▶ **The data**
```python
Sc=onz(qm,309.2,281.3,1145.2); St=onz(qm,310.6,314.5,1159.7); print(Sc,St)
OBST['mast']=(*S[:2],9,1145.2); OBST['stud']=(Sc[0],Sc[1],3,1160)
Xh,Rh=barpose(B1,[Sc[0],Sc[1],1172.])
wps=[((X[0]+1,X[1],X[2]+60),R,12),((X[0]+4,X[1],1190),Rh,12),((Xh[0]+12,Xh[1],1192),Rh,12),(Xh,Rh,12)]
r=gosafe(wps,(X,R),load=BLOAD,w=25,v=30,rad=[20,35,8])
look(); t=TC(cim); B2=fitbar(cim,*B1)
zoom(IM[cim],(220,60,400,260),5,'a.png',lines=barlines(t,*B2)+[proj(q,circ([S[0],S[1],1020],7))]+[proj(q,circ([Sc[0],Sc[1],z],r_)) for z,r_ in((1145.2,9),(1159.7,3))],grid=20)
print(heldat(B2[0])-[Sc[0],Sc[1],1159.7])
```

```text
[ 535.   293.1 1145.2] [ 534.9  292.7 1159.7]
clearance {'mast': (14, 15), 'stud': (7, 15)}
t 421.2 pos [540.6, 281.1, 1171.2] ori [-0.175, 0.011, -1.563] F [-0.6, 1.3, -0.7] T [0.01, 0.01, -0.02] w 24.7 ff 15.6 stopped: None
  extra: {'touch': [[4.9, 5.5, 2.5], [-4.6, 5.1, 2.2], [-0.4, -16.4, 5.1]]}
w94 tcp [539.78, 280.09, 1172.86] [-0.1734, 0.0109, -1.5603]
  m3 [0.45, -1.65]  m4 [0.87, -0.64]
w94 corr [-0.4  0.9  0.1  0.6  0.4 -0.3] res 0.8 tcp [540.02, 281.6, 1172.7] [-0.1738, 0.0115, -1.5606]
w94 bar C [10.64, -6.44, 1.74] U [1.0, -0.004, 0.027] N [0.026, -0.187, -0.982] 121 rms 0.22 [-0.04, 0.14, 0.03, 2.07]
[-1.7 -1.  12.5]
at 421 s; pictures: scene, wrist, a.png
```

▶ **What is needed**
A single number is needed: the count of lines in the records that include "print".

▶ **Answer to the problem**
2